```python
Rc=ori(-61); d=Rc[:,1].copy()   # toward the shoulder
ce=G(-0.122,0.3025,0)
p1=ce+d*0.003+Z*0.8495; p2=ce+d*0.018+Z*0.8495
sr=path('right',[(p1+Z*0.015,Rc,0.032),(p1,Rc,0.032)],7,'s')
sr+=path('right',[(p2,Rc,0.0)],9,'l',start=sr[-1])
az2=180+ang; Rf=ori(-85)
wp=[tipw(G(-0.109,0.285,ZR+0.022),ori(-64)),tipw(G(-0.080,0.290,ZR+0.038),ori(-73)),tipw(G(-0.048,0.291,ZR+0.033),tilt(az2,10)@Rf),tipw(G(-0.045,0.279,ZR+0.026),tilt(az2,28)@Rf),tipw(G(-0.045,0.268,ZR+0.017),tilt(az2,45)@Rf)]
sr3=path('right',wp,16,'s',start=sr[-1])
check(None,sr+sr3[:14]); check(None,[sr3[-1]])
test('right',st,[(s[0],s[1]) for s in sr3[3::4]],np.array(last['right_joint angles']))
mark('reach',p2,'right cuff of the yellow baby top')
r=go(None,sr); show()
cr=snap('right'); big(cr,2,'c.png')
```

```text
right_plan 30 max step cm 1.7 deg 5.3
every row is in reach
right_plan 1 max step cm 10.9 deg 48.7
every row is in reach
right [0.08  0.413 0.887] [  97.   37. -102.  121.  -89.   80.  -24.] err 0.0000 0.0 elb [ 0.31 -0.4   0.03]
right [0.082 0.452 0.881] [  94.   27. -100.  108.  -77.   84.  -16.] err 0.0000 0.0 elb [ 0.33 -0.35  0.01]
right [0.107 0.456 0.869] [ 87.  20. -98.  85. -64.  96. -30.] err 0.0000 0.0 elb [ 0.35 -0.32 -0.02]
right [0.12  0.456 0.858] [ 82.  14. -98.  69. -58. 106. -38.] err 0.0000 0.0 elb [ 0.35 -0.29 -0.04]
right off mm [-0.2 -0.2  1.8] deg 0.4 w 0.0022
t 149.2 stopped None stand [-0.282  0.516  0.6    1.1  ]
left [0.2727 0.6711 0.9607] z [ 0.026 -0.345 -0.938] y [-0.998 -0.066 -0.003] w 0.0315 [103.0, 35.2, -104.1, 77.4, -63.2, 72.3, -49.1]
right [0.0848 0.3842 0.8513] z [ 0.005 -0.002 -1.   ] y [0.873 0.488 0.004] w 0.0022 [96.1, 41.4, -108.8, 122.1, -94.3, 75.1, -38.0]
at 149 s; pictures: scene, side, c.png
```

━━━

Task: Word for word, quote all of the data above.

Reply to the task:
```python
Rc=ori(-61); d=Rc[:,1].copy()   # toward the shoulder
ce=G(-0.122,0.3025,0)
p1=ce+d*0.003+Z*0.8495; p2=ce+d*0.018+Z*0.8495
sr=path('right',[(p1+Z*0.015,Rc,0.032),(p1,Rc,0.032)],7,'s')
sr+=path('right',[(p2,Rc,0.0)],9,'l',start=sr[-1])
az2=180+ang; Rf=ori(-85)
wp=[tipw(G(-0.109,0.285,ZR+0.022),ori(-64)),tipw(G(-0.080,0.290,ZR+0.038),ori(-73)),tipw(G(-0.048,0.291,ZR+0.033),tilt(az2,10)@Rf),tipw(G(-0.045,0.279,ZR+0.026),tilt(az2,28)@Rf),tipw(G(-0.045,0.268,ZR+0.017),tilt(az2,45)@Rf)]
sr3=path('right',wp,16,'s',start=sr[-1])
check(None,sr+sr3[:14]); check(None,[sr3[-1]])
test('right',st,[(s[0],s[1]) for s in sr3[3::4]],np.array(last['right_joint angles']))
mark('reach',p2,'right cuff of the yellow baby top')
r=go(None,sr); show()
cr=snap('right'); big(cr,2,'c.png')
```

```text
right_plan 30 max step cm 1.7 deg 5.3
every row is in reach
right_plan 1 max step cm 10.9 deg 48.7
every row is in reach
right [0.08  0.413 0.887] [  97.   37. -102.  121.  -89.   80.  -24.] err 0.0000 0.0 elb [ 0.31 -0.4   0.03]
right [0.082 0.452 0.881] [  94.   27. -100.  108.  -77.   84.  -16.] err 0.0000 0.0 elb [ 0.33 -0.35  0.01]
right [0.107 0.456 0.869] [ 87.  20. -98.  85. -64.  96. -30.] err 0.0000 0.0 elb [ 0.35 -0.32 -0.02]
right [0.12  0.456 0.858] [ 82.  14. -98.  69. -58. 106. -38.] err 0.0000 0.0 elb [ 0.35 -0.29 -0.04]
right off mm [-0.2 -0.2  1.8] deg 0.4 w 0.0022
t 149.2 stopped None stand [-0.282  0.516  0.6    1.1  ]
left [0.2727 0.6711 0.9607] z [ 0.026 -0.345 -0.938] y [-0.998 -0.066 -0.003] w 0.0315 [103.0, 35.2, -104.1, 77.4, -63.2, 72.3, -49.1]
right [0.0848 0.3842 0.8513] z [ 0.005 -0.002 -1.   ] y [0.873 0.488 0.004] w 0.0022 [96.1, 41.4, -108.8, 122.1, -94.3, 75.1, -38.0]
at 149 s; pictures: scene, side, c.png
```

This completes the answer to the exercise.